King Square is a square in central London, in the St Luke's area of the London Borough of Islington. It is at the corner of Lever Street and Central Street, and shares in King Square Gardens to the west.

It is two green courtyards, one of a semi-private nature hemmed in by mid-rise blocks at the corner of Lever Street and Central Street; and King Square Gardens which takes the only street named as the 'Square', namely as its east side, and uses Lever Street and part of Goswell Road (designated part of the A1) for its other sides.

==Surroundings==
The square is surrounded by restaurants, cafeterias, a newsagent's, a florist shop, a pub and somewhat modernist, mid-rise housing. 19th century St Clement's Church stands in the corner of the square. On the other side of Central Street stands Thistle City Barbican Hotel.

==History==
The square originally lined with spacious housing for wealthy Londoners to live in a convenient distance from the City was laid out between 1822 and 1825 on land belonging to St Bartholomew's Hospital. It was named after King George IV, the ex-prince regent and constitutional monarch of the British Empire.

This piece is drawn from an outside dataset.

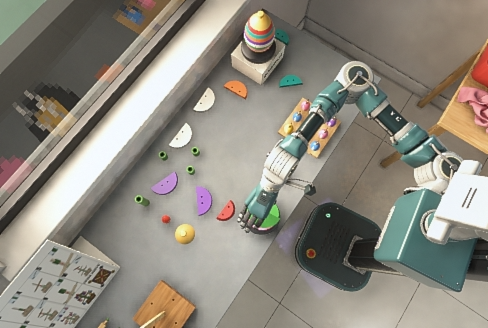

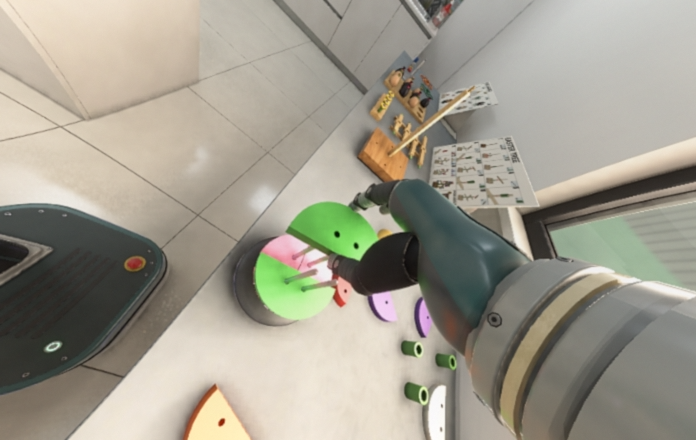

In 1824 the construction of a church at the square (then called St Barnabas) was completed. During Victorian times, the social composition of the area changed and the housing was occupied mostly by poorer Londoners, with houses divided into smaller flats. The area now occupied by the square was badly damaged during the Blitz and the houses were demolished in the 1950s.

It is now thought that Lenin stayed in King Square for a few weeks in 1907 while attending a conference of the Russian Social Democratic Labour Party (RSDLP).

In 1959 Finsbury Borough Council ordered the construction of the King Square Estate surrounding the square; work was completed in 1965. The estate was designed by Emberton, Franck and Tardrew and built from pre-cast concrete. Turnpike House, the tallest tower was completed in 1965; it stands to the west of King Square Gardens, with a ground-level arch providing entrance to the park. President House, a collection of six-storey blocks, was built to the north of the park.

==Transport==
The nearest bus stops are located on the nearby Goswell Road (London Bus routes 4 and 56) as well as City Road (route 43). The square is approximately 10 minutes walk from Angel, Barbican, and Old Street tube stations, and 12 minutes from Farringdon station.